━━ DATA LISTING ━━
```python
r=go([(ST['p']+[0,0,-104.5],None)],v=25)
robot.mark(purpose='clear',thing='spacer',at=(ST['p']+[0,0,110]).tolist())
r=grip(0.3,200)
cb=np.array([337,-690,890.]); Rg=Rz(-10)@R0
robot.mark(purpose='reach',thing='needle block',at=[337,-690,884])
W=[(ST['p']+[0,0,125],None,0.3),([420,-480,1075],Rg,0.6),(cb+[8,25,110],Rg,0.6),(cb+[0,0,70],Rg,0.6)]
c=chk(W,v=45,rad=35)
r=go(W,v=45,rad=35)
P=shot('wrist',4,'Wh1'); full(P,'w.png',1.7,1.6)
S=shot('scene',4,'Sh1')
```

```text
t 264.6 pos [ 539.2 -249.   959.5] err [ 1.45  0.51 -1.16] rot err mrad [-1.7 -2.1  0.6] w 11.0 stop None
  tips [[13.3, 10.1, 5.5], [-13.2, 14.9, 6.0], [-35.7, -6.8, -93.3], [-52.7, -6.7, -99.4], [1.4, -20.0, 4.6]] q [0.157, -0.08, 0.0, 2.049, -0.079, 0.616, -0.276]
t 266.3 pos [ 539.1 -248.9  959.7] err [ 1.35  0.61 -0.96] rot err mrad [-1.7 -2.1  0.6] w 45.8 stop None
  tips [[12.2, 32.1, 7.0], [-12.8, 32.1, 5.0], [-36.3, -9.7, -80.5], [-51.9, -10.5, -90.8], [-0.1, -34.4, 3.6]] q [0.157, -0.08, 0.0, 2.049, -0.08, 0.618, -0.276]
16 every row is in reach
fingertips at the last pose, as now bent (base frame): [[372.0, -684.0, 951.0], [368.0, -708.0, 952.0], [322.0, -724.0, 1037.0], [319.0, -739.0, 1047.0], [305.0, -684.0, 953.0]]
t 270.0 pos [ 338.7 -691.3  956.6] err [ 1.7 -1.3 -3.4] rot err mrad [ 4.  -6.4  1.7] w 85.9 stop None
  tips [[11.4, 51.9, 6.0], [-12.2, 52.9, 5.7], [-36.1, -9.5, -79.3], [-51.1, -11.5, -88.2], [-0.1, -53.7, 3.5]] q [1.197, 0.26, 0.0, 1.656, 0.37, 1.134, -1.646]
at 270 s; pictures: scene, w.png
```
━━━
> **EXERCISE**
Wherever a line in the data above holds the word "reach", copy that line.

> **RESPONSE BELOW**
robot.mark(purpose='reach',thing='needle block',at=[337,-690,884])
16 every row is in reach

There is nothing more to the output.